There is a growing movement of people fed up with corporations-as-persons, money-as-speech, elections-for-sale in America. They are ready to amend the US Constitution as the only sure way to reverse the Supreme Court’s decisions in Citizens United v. FEC and Buckley v. Valeo. But what’s the best amendment? Sanders/Deutch or Udall/Sutton? Move To Amend or Free Speech for People?

Here are twelve questions to put the choice of language in an analytical framework. Every drafter should be able to answer them.

1. What is the main purpose? Is it to drive the big money, from all sources, out of elections? Or is it to abolish corporate personhood?

2. If none of the rights extended to corporations are still protected by the Constitution, what would the consequences be — outside of the realm of elections?

3. What would happen the day after the amendment was adopted? Would corporate and business spending in elections stop immediately or would legislation and litigation be required?

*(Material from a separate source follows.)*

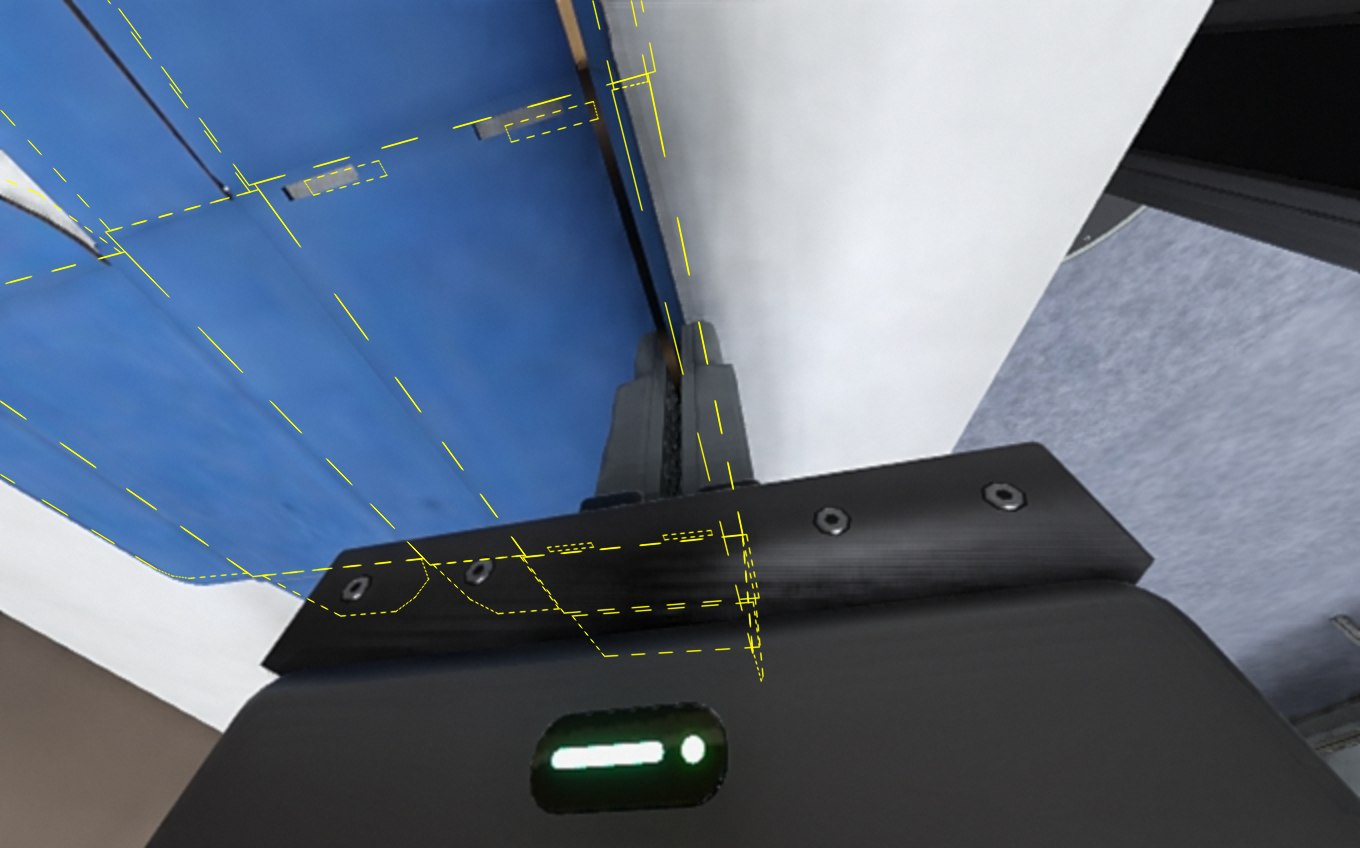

4. What kinds of legal entities does the amendment apply to?

a. business corporations
b. nonprofit corporations
c. labor unions
d. other forms of organization (associations, trusts, LLCs, partnerships)
e. all of the above

5. How should the campaign spending of individuals (including candidates) be regulated?

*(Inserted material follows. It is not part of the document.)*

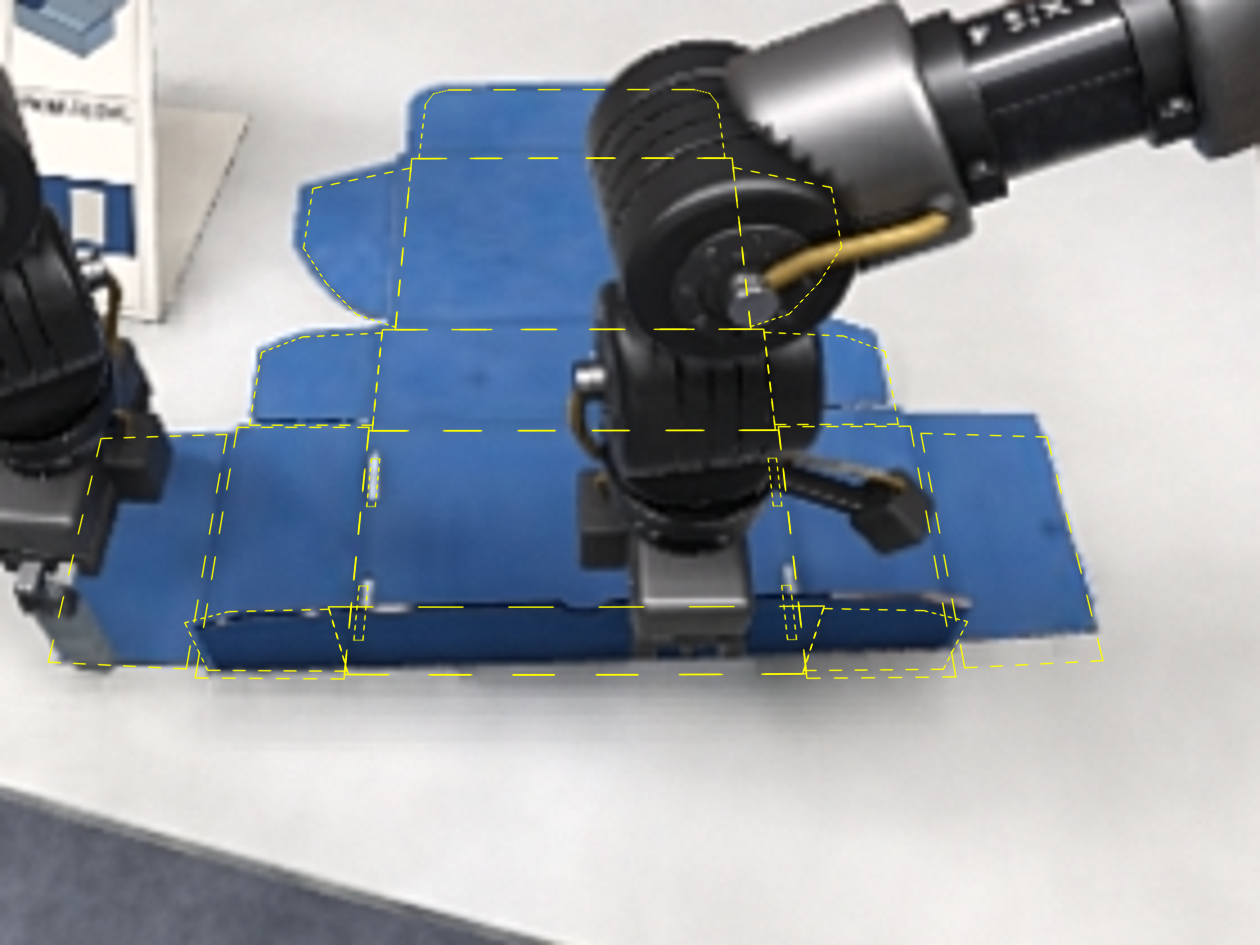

a. no limits on personal spending
b. authorize Congress and the states to set limits
c. set dollar limits in the Constitution
d. prohibit completely

6. Should all campaign contributions and expenditures be publicly disclosed? Or should Congress and the states allow small donations to be anonymous? In view of all that secret money that flows through nonprofit groups for political “issue ads,” how do we force them to disclose their sources?

7. Should public financing of campaigns be required, permitted, or prohibited?

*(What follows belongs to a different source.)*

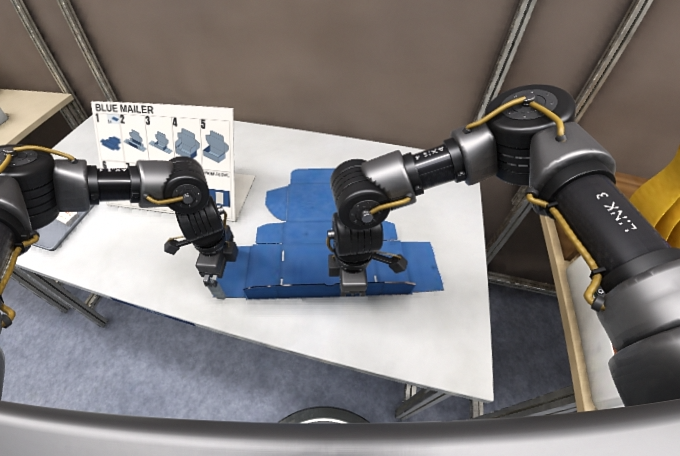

8. Does the amendment cover both candidate elections and public votes on ballot measures?

9. Are all levels of government covered: federal, state, city, town, and county?

10. Is any special wording needed to protect freedom of the press?

11. Should other subjects be covered in the amendment, such as making election day a holiday, shortening the campaign season, simplifying voter registration, requiring paper ballots, addressing voter disenfranchisement?

12. Should there be two or more amendments to carry different aspects of these issues, or one unified proposal?

…and of course, is the language as brief and clear as it can be?

My answers would be:

1. Drive big money out of elections.
2. Takes a lot of legal study to be sure about this.
3. Immediate effect.
4. e. – although the business entities are the biggest danger.
5. b. – use legislation to set limits.
6. Legislatively, force disclosure of all large donors whose money is used for politics.
7. Permit.
8. Both.
9. All.
10. No.
11. No.
12. One, though some days I think abolishing corporate personhood should be separate.

This is the sixth piece I’ve written this year on this subject. In January I proposed a simple version: only citizens can vote, only citizens should finance campaigns. In April I compared the main alternatives offered at that time. In November I pointed out the problems with a single focus on corporate personhood, followed by two blogs praising Deutch and then Sanders for what they introduced — as the best so far. (Click on my name above to access them.)

But what I really think we need is for all the proponents to get their ideas out on the table, have a big summit conference, test each approach using criteria such as these twelve, and forge a unified amendment.